Michael Riedel: Broadway's most outspoken voice brings 'Razzle Dazzle' to Denver

In the history of Broadway, there have been few characters onstage as colorful and controversial as Michael Riedel, the self-made journalist whose skewering of Broadway gypsies, scamps and thieves in the New York dailies has made him one of the most feared and revered theatre personalities of the past quarter-century.

Riedel’s oversight has spanned gossip to hard-hitting investigative journalism. Acting as the proudly opinionated moral conscience of Broadway, he has never minced words when it has come to rooting out those he has perceived to be crooks. The theatre elite have both demanded and dreaded his attention.

Take, for example, what Riedel has to say about controversial producer Mitchell Maxwell. For a time, Maxwell ran Denver’s New Civic Theatre (now the Su Teatro Performing Arts Center), where he prepared Brooklyn The Musical for its Broadway run in 2004:

“I have a nose for things that smell badly, and from the moment I met him, Mitchell set my nose twitching. I just never trusted him. He was a walking oil slick.”

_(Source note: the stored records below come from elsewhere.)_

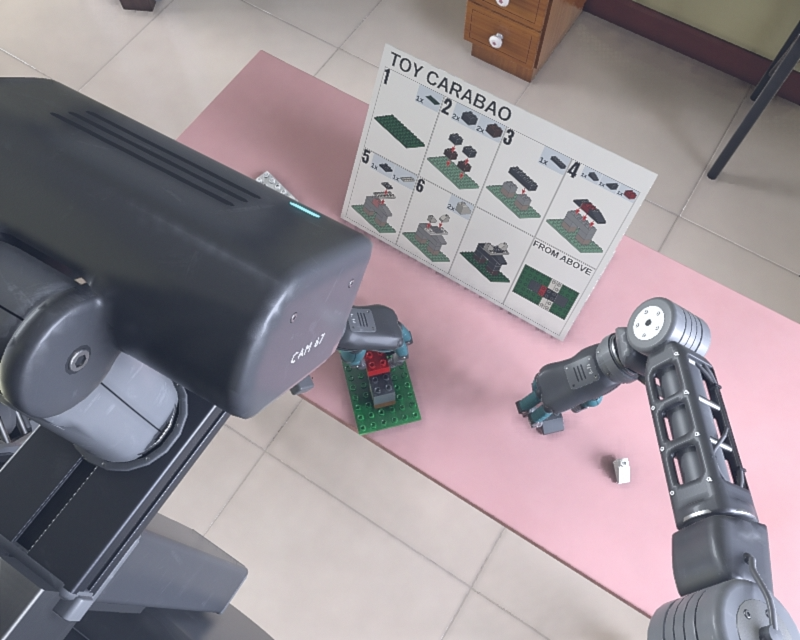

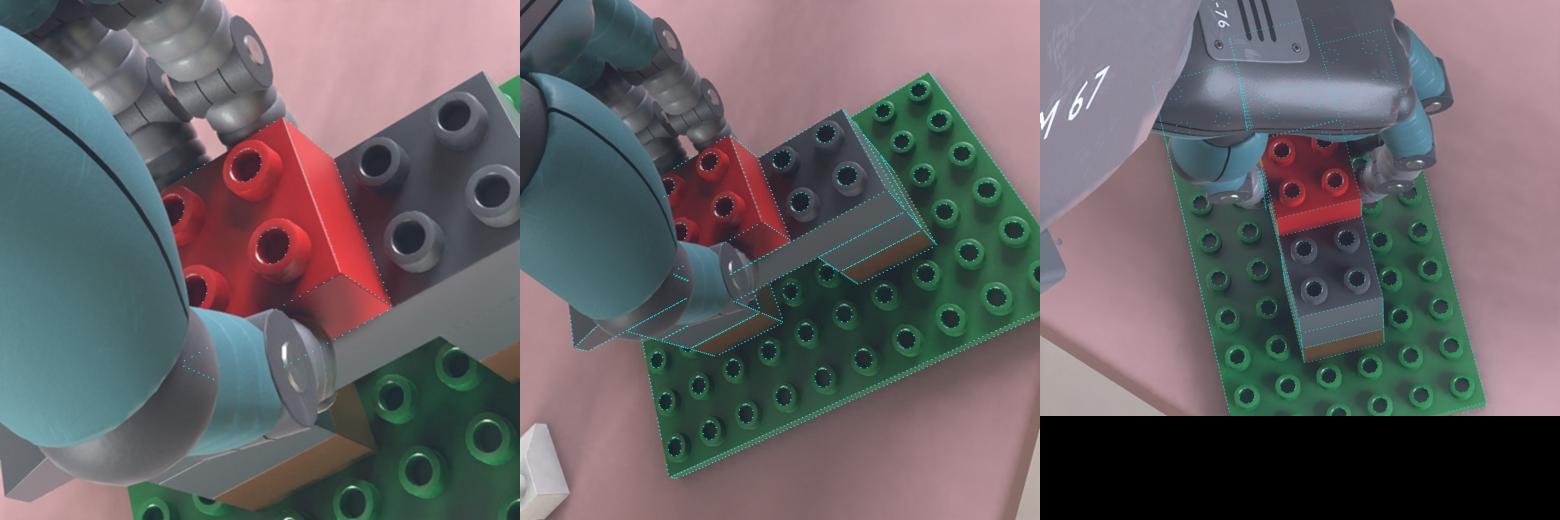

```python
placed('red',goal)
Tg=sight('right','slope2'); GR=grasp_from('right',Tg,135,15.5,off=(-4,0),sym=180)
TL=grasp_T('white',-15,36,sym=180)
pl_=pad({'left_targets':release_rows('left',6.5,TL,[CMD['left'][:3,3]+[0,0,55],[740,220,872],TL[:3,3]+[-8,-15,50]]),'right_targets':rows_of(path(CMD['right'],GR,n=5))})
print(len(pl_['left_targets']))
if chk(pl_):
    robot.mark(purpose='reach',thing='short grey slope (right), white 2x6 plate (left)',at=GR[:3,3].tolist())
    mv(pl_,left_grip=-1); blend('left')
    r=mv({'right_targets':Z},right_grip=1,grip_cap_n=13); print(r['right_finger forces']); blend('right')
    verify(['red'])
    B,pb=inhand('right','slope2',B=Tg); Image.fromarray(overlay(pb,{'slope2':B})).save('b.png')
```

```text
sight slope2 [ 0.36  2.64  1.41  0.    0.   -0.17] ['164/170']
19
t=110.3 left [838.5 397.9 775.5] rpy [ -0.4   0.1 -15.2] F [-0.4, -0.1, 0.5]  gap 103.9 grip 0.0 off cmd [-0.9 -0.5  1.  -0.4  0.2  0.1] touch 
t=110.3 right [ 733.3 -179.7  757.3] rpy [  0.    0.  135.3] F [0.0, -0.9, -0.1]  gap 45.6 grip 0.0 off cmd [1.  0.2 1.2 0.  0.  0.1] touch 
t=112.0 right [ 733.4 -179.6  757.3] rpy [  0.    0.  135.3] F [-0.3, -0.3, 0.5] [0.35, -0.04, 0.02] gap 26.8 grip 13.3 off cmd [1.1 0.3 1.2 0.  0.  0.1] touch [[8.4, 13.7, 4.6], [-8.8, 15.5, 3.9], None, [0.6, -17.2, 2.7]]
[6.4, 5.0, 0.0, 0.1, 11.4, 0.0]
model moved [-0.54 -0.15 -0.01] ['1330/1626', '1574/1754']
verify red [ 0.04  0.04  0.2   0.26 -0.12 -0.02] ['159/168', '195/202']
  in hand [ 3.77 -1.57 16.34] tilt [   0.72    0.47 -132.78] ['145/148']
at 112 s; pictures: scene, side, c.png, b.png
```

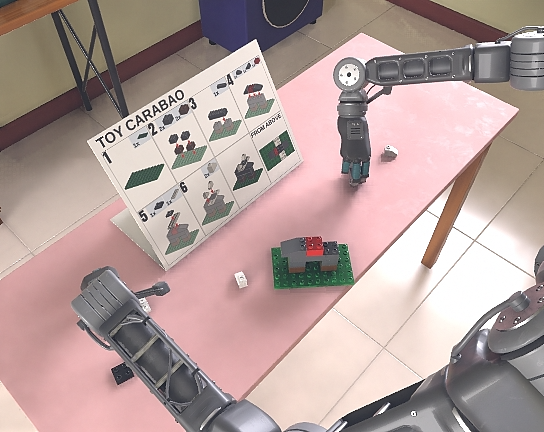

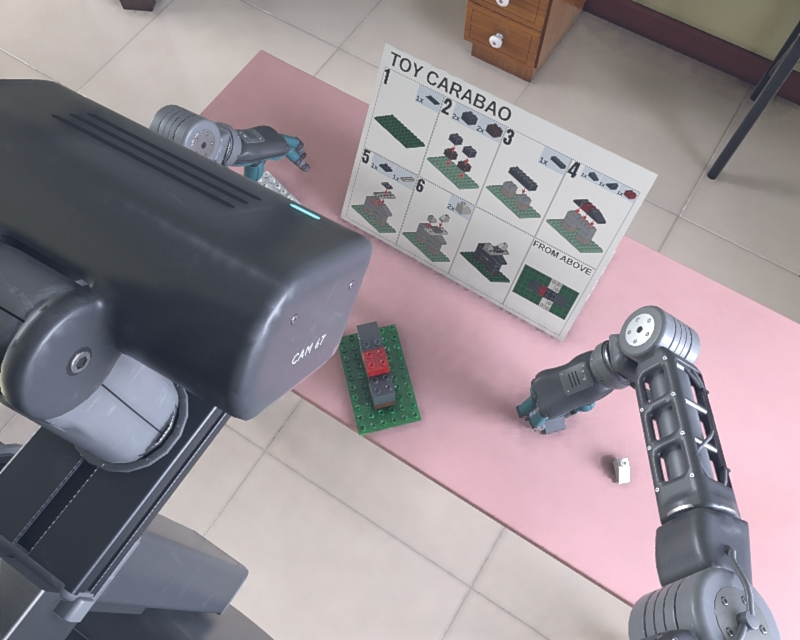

Or how about controversial Canadian producer Garth Drabinsky, who in 2009 was convicted and sentenced to prison for fraud and forgery:

“I had a great time torturing Garth Drabinsky,” said Riedel. “And in the end, I was proven right. Because Garth went to jail, and I’m enjoying a glass of Chablis with my oysters right now.”

While most New York theatre writers focus on what is happening onstage, Riedel has relentlessly chronicled all of the off-stage shenanigans for the New York Daily News and New York Post. But he is also a tireless champion for shows he has liked, such as The Lion King, Mamma Mia and Spring Awakening.

And for those he hasn’t?

“When shows are disasters,” he said, “I am the first one to get out my spade and start digging their graves.”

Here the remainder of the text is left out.